A member of the Russian peacekeeping troops stands next to a tank near the border with Armenia following the signing of a deal to end the military conflict between Azerbaijan and ethnic Armenian forces in Nagorno-Karabakh.
More than 400 Russian troops of a planned 2,000 were already being put in place on November 11 as part of a renewable five-year peacekeeping mission.
Military vehicles stand next to a plane as Russian peacekeepers arrive at an airport outside Yerevan on November 11.
While the announcement of the cease-fire deal triggered celebrations in Azerbaijan, it sparked angry protests in Armenia, with demonstrators storming government buildings and parliament.
The truce came after Azerbaijani forces made major battlefield gains, including reports they were approaching Nagorno-Karabakh's main city of Stepanakert after taking the nearby strategic town of Shushi, known as Susa in Azeri.
In June 1992, Russia's Boris Yeltsin (right) and Georgia's Eduard Shevardnadze met in Sochi, and signed an agreement that ended sporadic low-level fighting in South Ossetia, in which up to 1,000 people had died over the previous few years. It created a trilateral Joint Peacekeeping Force comprising 500 peacekeepers each from Russia, Georgia, and North Ossetia (co-ethnics of the population in South Ossetia across the border in Russia), as well as a commission overseeing them.
Russian peacekeepers guard a checkpoint in South Ossetia.
The peace held until 2004, when Mikheil Saakashvili came to power in Georgia. Between cracking down on cross-border smuggling and a failed clandestine attempt to retake the region by force, tensions grew and the peacekeeping commission failed to meet at all as each party raised objections.
Russian tanks move through Tskhinvali in August 2008.
In early August 2008, South Ossetian forces began shelling Georgian villages and Georgian forces retaliated. Each side accused the other of initiating the violence. On August 7, Georgia moved in troops and attempted to regain control of South Ossetia. Moscow responded quickly with a large force of tanks and troops, driving Georgian troops back and occupying a number of towns before a cease-fire on August 12.
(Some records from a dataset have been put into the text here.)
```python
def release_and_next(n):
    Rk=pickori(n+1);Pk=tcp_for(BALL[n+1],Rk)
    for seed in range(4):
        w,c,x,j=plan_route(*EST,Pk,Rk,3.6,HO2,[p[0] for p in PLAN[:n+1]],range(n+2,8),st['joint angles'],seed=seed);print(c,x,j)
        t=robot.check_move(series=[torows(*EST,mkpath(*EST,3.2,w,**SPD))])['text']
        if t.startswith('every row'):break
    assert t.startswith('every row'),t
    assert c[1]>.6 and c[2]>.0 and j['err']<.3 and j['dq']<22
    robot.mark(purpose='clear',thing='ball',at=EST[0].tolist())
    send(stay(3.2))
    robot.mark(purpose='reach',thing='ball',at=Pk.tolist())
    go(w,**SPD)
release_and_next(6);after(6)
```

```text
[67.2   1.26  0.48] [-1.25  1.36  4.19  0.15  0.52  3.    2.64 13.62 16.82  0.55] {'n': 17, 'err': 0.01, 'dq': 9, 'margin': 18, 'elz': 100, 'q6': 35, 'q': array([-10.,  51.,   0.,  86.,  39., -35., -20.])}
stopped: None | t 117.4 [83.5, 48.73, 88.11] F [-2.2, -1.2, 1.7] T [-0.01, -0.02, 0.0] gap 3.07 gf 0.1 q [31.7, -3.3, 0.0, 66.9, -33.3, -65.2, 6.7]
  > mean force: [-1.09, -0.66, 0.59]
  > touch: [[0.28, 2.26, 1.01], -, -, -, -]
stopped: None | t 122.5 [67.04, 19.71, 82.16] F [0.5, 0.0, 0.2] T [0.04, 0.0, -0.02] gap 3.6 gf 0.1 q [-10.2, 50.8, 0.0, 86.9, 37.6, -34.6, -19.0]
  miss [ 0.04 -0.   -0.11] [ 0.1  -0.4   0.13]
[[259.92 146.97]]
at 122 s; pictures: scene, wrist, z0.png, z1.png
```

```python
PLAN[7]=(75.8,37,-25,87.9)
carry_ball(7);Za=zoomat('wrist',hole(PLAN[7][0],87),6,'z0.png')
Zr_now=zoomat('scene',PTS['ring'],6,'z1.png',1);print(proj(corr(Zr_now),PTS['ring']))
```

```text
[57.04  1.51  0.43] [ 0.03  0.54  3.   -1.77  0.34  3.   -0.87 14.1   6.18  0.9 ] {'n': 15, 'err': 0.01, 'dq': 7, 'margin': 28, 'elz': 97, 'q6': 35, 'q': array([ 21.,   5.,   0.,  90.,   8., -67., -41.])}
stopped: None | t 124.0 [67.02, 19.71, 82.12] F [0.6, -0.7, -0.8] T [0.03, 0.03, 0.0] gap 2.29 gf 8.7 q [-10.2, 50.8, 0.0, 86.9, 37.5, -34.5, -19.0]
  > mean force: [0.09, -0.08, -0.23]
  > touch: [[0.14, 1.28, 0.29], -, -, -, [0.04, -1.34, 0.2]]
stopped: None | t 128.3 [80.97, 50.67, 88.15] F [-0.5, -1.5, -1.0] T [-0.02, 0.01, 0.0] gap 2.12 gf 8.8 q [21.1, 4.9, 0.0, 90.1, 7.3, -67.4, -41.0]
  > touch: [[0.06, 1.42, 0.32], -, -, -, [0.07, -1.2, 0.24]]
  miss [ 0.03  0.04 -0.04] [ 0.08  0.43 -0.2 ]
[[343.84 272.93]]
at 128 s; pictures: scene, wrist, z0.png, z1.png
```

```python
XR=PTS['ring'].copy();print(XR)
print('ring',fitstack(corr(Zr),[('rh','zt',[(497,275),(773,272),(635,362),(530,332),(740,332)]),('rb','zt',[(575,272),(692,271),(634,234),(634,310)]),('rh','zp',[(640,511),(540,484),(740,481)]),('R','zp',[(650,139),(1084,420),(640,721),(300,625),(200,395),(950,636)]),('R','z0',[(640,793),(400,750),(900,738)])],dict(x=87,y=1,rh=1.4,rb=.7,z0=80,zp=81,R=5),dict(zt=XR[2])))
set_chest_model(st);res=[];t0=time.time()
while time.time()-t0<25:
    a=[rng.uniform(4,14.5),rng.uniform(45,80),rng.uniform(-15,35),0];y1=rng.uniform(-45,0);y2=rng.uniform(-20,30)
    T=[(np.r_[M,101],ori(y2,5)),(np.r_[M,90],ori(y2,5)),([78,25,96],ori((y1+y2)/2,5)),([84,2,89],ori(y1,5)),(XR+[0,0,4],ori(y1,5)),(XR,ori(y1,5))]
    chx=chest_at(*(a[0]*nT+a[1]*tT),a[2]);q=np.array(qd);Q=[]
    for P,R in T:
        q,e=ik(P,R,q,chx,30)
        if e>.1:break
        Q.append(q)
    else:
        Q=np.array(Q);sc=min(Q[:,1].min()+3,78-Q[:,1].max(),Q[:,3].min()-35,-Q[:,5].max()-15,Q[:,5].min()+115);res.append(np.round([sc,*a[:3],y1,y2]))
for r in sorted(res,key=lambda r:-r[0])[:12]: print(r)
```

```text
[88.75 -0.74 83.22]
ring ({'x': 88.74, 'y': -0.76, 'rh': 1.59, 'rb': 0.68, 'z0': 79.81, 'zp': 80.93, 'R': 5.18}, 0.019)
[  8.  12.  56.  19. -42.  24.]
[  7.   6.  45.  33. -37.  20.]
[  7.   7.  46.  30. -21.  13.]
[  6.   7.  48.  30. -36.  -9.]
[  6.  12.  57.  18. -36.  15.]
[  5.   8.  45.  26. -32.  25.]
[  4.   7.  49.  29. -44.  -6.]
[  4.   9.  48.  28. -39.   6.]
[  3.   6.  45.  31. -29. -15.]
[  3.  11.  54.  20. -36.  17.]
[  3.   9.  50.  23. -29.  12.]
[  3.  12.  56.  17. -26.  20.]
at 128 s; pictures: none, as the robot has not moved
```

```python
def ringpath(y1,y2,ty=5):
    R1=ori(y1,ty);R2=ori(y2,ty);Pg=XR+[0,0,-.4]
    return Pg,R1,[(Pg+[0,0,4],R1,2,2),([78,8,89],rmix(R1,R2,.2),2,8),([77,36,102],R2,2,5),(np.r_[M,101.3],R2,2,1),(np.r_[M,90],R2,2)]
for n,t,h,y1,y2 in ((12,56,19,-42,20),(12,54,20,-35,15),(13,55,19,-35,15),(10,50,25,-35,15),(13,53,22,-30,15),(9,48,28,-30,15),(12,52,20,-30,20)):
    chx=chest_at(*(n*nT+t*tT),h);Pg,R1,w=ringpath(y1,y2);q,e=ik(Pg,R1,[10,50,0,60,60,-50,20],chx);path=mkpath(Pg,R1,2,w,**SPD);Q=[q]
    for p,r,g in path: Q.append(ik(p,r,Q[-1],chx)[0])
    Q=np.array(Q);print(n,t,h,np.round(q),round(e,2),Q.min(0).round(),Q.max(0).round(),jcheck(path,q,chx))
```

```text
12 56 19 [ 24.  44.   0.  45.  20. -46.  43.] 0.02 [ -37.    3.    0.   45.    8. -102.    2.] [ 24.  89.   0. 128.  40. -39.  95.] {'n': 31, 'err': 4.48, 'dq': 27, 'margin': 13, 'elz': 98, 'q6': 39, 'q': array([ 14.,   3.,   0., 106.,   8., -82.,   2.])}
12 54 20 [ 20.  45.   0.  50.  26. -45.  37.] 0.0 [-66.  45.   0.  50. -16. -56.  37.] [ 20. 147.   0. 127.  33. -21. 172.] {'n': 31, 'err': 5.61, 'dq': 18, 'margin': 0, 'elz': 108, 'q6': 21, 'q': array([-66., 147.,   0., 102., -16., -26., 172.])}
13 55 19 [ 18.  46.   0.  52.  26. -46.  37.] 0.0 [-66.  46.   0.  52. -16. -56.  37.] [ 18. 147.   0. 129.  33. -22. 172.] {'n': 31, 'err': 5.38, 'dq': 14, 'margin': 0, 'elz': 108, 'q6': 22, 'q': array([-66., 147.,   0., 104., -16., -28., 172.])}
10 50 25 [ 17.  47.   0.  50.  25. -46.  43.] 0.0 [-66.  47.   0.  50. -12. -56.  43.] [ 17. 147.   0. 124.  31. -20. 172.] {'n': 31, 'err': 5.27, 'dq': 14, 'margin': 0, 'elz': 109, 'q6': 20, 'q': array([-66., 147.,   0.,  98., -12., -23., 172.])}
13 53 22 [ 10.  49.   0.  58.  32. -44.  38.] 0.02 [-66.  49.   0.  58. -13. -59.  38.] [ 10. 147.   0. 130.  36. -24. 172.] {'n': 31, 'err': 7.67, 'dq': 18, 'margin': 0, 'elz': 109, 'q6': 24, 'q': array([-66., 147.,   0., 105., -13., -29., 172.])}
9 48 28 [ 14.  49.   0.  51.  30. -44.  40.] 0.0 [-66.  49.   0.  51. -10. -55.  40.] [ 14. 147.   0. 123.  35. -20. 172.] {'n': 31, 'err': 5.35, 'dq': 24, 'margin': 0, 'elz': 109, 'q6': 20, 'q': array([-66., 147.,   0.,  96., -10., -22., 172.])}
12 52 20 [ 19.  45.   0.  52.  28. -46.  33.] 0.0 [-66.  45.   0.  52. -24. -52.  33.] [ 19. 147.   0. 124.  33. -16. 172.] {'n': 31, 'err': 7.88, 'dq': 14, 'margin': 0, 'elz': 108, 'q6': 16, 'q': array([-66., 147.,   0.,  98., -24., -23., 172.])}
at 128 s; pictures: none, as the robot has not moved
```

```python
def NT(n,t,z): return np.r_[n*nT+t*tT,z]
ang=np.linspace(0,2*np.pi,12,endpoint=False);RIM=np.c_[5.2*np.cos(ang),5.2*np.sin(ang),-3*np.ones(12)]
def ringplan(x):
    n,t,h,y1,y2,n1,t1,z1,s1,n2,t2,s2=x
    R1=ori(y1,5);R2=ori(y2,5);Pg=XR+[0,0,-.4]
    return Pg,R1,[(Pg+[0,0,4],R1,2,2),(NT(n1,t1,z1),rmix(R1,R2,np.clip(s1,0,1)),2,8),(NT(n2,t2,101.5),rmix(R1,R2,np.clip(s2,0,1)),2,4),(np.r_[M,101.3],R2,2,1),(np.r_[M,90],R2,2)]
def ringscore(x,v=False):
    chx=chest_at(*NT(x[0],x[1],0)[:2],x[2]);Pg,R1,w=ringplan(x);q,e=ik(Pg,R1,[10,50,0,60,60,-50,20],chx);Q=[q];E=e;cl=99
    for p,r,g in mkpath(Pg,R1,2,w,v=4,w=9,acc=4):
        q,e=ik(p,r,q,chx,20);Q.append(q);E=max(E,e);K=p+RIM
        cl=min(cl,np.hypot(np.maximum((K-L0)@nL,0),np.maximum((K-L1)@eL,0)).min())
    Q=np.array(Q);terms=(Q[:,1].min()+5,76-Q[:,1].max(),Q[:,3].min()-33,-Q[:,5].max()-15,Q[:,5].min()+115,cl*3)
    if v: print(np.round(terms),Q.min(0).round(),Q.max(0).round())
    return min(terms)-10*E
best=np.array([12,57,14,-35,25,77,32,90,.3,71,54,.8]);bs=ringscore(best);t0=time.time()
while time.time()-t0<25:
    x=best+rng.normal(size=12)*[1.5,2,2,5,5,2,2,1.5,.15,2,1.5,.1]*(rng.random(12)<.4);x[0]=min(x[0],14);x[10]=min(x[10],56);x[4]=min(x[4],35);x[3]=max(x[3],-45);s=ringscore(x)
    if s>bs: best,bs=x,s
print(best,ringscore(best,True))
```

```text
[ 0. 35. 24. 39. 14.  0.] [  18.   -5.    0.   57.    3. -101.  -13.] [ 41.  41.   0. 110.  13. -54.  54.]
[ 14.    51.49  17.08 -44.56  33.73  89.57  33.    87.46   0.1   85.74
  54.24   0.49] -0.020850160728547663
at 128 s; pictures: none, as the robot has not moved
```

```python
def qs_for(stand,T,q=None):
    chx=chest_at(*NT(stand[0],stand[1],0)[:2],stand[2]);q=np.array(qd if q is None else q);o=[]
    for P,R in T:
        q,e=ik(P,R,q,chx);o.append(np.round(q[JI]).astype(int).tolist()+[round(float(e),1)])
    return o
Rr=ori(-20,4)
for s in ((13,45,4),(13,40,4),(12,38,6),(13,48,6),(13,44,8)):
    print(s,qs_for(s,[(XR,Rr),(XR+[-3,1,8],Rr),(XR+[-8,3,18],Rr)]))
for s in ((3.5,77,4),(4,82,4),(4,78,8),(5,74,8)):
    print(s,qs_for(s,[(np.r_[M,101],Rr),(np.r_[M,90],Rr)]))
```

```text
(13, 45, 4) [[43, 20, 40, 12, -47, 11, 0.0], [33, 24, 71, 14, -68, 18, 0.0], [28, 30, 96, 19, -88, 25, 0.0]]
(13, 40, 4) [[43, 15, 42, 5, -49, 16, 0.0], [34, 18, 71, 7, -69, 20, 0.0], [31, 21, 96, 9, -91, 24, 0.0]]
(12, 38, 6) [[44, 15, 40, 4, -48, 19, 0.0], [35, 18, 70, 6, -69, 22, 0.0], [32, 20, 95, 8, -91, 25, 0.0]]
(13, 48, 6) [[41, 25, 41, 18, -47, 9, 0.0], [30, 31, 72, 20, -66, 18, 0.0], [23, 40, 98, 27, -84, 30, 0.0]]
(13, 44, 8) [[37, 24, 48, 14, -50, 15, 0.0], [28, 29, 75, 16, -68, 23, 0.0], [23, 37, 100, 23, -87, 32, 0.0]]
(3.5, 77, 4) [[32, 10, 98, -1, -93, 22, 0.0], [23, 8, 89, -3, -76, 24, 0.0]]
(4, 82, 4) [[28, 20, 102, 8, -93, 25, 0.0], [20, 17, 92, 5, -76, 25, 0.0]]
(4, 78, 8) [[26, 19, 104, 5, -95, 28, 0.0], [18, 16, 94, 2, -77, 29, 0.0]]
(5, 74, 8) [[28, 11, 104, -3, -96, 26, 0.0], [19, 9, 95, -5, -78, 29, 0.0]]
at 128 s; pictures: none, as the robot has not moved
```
A Russian peacekeeper guards a checkpoint at the Inguri River in Abkhazia on August 14, 2008.
In Georgia's other breakaway region of Abkhazia, Russian peacekeepers had been stationed since 1994 to stop military clashes and ethnic cleansing that began in 1992, along with unarmed UN observers. This force fought sporadically with local Georgian militants as well as militants from the neighboring North Caucasus. As fighting broke out in South Ossetia in August 2008, Russian and Abkhaz forces attacked Georgian troops in the Kodori Gorge and then moved into Georgia.
Russian President Dmitry Medvedev (center) shakes hands with the leaders of South Ossetia and Abkhazia, Eduard Kokoity (right) and Sergei Bagapsh, in Moscow in September 2008.
On August 26, 2008, Russia recognized the two regions as independent states. Russia has maintained troops in both regions, which have been recognized as independent by only a handful of other countries, including Syria in 2018.
A column of Russian armored vehicles withdraws through Rukhi, Georgia, on its way to Abkhazia in October 2008.
After recognizing Abkhaziaand Soth Ossetia, Russia built a number of military bases in the two regions, and also protects their borders and supports both regions financially. Abkhazia and South Ossetia have been effectively turned into Russian dependencies.
Russian peacekeepers guard a checkpoint in Moldova's breakaway Transdniester region in January 2012.
A force comprising troops from Moldova, Russia, and the breakaway region of Transdniester was set up following a truce in 1992 to stop fighting between Moldovan forces and Transdniestrian forces backed by Cossacks and Russian troops stationed in the enclave. The peace has held since then, but Transdniester's independence is not recognized by any country. Russia has refused repeated demands by the Moldovan government to facilitate the replacement of Russian troops with internationally recognized peacekeepersand maintains strong influence in Moldova as a whole.